Nevertheless, Baker Botts is not shy about touting Baker’s experience to clients interested in Saudi Arabia and the Middle East. On its website, the firm says clients can use Baker as “an additional resource on which to rely regarding their activities in the region.” Nor is it shy about trying to cash in on the expertise of Robert Jordan, who is the former US ambassador to Saudi Arabia. Within a few months of moving into the White House, George W. Bush named Jordan–the Baker Botts lawyer who had represented him in the early 1990s while the Securities and Exchange Commission (SEC) was investigating Bush’s sale of stock in Harken Energy–to be his representative in Riyadh.

Jordan quit his post in Riyadh earlier this year. When he returned to Dallas in April, Baker Botts rehired him and promptly put out a press release saying that Jordan’s “wealth of knowledge relating to international matters and key development initiatives in the Middle East will be a great asset to our firm.”

Meanwhile, back in Houston, Baker Botts is taking care of another charter member of the Texas crony network: Halliburton. Unfortunately for the oil services giant, Dick Cheney’s ineptitude as CEO has left it with a panoply of legal problems. These include allegations that it engaged in improper accounting (Halliburton recently agreed to pay a $7.5 million fine to the SEC to settle that problem); ongoing investigations by the Pentagon into apparent overbilling for its logistics work in Iraq; and a wide-ranging investigation by French and American authorities into allegations that Halliburton employees paid bribes to secure a contract for a liquefied natural gas plant in Nigeria [see Doug Ireland, “Dick Cheney and the $5 Million Man,” posted June 18 at www.thenation.com/doc.mhtml?i=20040705&s=ireland].

Much of the work for Halliburton is being handled by James Doty, a partner at Baker Botts’s Washington office.

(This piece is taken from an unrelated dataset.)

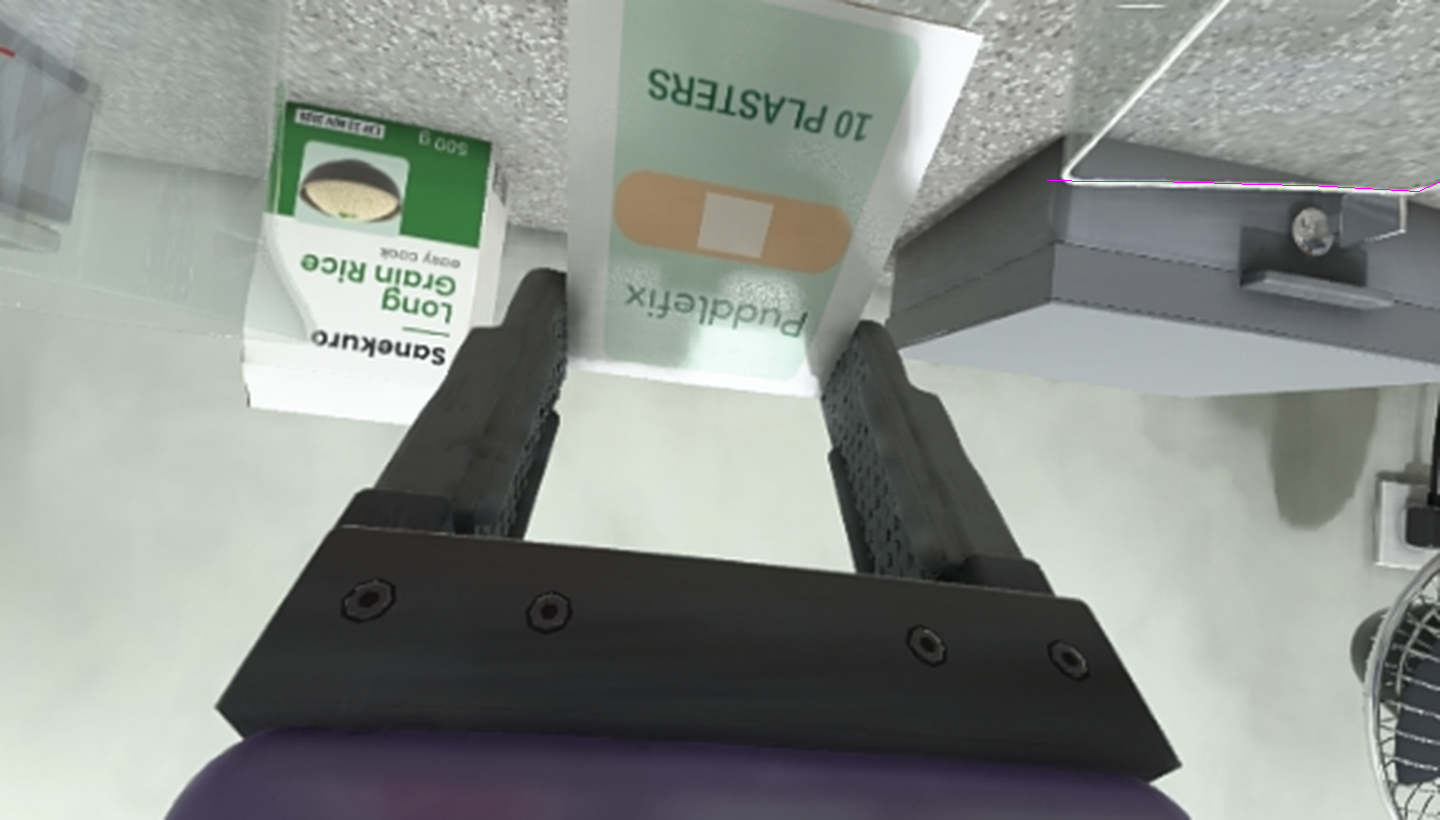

During the first Bush Administration, Doty spent two years as the general counsel for the SEC. In response to questions about its dealings with Baker Botts, Halliburton issued a statement that said Baker Botts is “one of the best firms in the country and, as such, has a great many exceptional lawyers who, because of their skill, attract prominent clients, of whom we are proud to be included.”

Of course Baker Botts employs excellent lawyers. No doubt about it. It’s also true that Halliburton’s alliance with Baker Botts provides yet another example of how the Texas crony network looks after its own.

On September 2 the Houston Chronicle was the first to report that Baker was joining George W. Bush’s campaign. Baker–who has played a key role in six of the last seven presidential elections, including all four of the races in which a man named Bush has been a candidate–was chosen to joust with Democrat Vernon Jordan over the rules and format for the presidential debates.

Now that that job is done, Baker will surely continue being the Bush family’s consigliere. If the younger Bush’s campaign begins to falter, or if there’s controversy after the polls close, count on Baker to re-emerge as Bush’s field marshal. And if Baker can help secure another quadrennium in the White House for the Bushes, Baker Botts will–once again–reap the benefits.